Sambre – a shocking case
This French TV drama shows how police apathy allowed a serial predator to terrorise women living along the Sambre river for decades
How does a factory worker get away with a devastating series of sexual attacks for 30 years?
In an area with a relatively low population?
Would he have to be a criminal mastermind, with a fiendish ability to outwit all the agencies of law enforcement? Would he need to have extraordinary luck to evade the best minds in the police time and again? And again?
No, it turns out he would only need toxic levels of indifference from the local cops and politicians to wreck the lives of many local women with near impunity.
I’ve just watched a powerful, engrossing French drama on BBC iPlayer (in the UK) – Sambre – Anatomy of a Crime. It’s a fictionalised depiction of a scandalous one-man crime spree that took place between 1988 and 2018.
A predator in plain sight
More than 50 women and minors were sexually assaulted by one man during these years. He was not a sinister recluse living along, but a well-known and garrulous member of the community.
He was a buddy of local police officers, he coached the kids’ football team.
This six-part drama is sombre, each episode telling the story of one crucial figure in the unfolding tragedy – a victim, judge, mayor, scientist, detective and, finally, the perpetrator.
Here he is Enzo Salina, a fictionalised version of real attacker Dino Scala, convicted in 2022 for multiple sexual assaults.
Many factors have been attributed to explaining the catastrophic failure to catch Scala – lack of coordination between jurisdictions along the Sambre river in northern France and Belgium, where he operated; blindness of police in recognising patterns in the attacks and failure to link them; delays in utilising DNA evidence; unwillingness to believe witness testimony from victims.
But the drama focuses very much on the institutional indifference to taking the crimes seriously.
A victim is asked if she actually wants to report her attack
In episode one, a senior cop explains to a new recruit that their sleepy town is a cushy job for police, with just the odd barroom brawl to sort out. When victims turn up to report their ordeal at the hands of the rapist, the cops struggle to even go through the motions of recording the crime properly.
They downgrade the report of the first victim we see, Christine, to ‘attempted robbery with assault’.
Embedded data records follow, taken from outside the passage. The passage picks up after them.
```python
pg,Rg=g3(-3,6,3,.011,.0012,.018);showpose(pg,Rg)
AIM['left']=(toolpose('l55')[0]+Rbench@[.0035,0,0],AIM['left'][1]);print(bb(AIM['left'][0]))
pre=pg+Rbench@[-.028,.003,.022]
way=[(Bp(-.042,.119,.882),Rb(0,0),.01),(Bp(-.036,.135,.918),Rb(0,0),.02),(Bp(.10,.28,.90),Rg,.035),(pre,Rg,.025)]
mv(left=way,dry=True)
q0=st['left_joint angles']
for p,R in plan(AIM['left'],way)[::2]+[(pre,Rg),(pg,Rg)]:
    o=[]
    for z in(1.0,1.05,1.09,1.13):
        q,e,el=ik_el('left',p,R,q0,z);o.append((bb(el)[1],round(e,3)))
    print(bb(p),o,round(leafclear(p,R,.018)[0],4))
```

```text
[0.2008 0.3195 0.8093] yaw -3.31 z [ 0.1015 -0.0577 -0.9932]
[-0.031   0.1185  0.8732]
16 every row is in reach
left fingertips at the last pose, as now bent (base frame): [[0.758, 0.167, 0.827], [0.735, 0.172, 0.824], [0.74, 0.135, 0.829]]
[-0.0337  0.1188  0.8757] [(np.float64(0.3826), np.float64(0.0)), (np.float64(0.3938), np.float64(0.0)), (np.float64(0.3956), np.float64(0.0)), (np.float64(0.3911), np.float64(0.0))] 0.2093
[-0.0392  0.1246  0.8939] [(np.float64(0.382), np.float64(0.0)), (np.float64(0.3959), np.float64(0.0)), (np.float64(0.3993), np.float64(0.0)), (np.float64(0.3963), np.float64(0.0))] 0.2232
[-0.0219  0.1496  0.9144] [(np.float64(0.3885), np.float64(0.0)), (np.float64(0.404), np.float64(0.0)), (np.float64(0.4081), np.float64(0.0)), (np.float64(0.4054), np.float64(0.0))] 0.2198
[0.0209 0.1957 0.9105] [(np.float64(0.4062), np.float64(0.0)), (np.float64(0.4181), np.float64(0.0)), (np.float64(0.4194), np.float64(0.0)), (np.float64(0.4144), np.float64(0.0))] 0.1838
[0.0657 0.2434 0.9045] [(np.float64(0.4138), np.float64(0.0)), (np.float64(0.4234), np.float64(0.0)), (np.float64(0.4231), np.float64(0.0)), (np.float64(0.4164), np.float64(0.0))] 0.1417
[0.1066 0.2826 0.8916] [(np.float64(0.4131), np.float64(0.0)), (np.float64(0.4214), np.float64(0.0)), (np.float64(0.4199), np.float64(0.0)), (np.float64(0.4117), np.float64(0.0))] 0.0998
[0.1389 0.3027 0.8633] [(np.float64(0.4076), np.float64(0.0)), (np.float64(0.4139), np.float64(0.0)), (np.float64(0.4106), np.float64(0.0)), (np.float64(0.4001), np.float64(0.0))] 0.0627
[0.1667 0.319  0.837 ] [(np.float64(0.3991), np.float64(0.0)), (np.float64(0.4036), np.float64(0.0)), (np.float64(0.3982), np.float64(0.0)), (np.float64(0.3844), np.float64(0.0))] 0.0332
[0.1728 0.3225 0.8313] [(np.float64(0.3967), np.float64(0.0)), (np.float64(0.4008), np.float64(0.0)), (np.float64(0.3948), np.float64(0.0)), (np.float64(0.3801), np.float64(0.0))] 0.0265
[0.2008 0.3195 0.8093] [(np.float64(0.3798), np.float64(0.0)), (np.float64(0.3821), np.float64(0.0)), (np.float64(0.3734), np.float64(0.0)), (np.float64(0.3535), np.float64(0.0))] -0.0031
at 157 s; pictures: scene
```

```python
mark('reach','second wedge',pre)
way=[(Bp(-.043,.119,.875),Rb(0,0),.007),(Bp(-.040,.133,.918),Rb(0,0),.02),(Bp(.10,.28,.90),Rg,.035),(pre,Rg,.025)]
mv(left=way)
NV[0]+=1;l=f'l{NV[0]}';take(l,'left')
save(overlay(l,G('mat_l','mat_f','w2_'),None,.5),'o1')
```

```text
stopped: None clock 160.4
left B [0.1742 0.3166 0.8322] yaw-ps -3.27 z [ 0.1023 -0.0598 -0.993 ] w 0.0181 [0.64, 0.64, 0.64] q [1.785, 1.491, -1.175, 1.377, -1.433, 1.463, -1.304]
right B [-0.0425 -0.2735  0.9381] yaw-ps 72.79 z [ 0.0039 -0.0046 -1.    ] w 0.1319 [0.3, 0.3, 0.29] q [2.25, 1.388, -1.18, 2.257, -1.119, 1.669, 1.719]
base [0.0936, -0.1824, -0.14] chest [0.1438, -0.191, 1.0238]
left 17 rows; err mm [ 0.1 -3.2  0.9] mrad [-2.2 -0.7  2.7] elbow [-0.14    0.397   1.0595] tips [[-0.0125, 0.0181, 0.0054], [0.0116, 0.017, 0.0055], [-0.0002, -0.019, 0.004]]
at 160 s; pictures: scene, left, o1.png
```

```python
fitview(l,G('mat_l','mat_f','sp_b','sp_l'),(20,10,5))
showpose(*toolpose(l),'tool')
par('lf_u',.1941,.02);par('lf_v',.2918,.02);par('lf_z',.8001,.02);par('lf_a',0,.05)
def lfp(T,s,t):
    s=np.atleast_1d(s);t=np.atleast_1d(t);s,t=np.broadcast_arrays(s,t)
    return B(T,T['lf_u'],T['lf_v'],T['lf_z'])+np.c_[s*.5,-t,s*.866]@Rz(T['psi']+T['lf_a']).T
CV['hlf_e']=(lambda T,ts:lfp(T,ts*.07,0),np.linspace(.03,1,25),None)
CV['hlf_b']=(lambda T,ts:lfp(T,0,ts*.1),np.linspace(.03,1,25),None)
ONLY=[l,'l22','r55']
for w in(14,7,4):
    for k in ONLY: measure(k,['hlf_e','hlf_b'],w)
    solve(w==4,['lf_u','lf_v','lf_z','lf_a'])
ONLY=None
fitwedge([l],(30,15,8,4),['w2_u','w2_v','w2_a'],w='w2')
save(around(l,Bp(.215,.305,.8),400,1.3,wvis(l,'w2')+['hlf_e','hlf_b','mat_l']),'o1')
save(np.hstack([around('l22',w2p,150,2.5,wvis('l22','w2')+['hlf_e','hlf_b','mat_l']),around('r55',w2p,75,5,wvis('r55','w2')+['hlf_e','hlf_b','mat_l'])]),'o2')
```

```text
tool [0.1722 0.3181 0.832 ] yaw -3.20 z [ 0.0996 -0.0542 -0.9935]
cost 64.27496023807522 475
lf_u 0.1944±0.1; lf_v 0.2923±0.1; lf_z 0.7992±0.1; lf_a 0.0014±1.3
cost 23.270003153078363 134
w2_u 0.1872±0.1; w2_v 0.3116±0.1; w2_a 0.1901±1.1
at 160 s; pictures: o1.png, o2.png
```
The cops want to keep paperwork to a minimum, they are insensitive, make jokes. One victim is asked if she actually wants to make a report, as if she just popped into the station to chat about the pain and humiliation she’s suffered with a bunch of strangers. ‘Are you serious?’ she asks.
A politician says you never know who to believe when dealing with such cases. Best leave it alone.
A female mayor, on discovering that police have never alerted locals to the ongoing wave of sexual attacks taking place, is horrified and says it is her duty to warn her constituents.
The police resist this, claiming it might jeopardise their ‘investigation’. Her brilliant response is, You just said you have no leads, so there is nothing to jeopardise.
We never lose sight of the victims in this series, whose struggles to cope with what has happened to them is recounted down the decades.
Perhaps the most devastating episode concerns the scientist, or geographic profiler. She actually builds a convincing profile of the rapist and his likely whereabouts – one that challenges the official inaccurate presumptions.
But ultimately, it is the dead hand of bureaucracy that once again buries this valuable intel and effectively assists the rapist.
If you can find Sambre – Anatomy of a Crime on a streaming platform near you, I would recommend it. It may make you want to scream at the TV, but it is also a powerful tribute to the humanity of the women depicted.
It also makes a strong case for police accountability in their communities.
Thank you for this review! It is really interesting to see how media depicts crime in either true crime or fictionalized form. We think that both can provide really interesting ways to think about what the society in which these were produced.
In this tragic case, as you suggest, the show seems to point to potential real problems.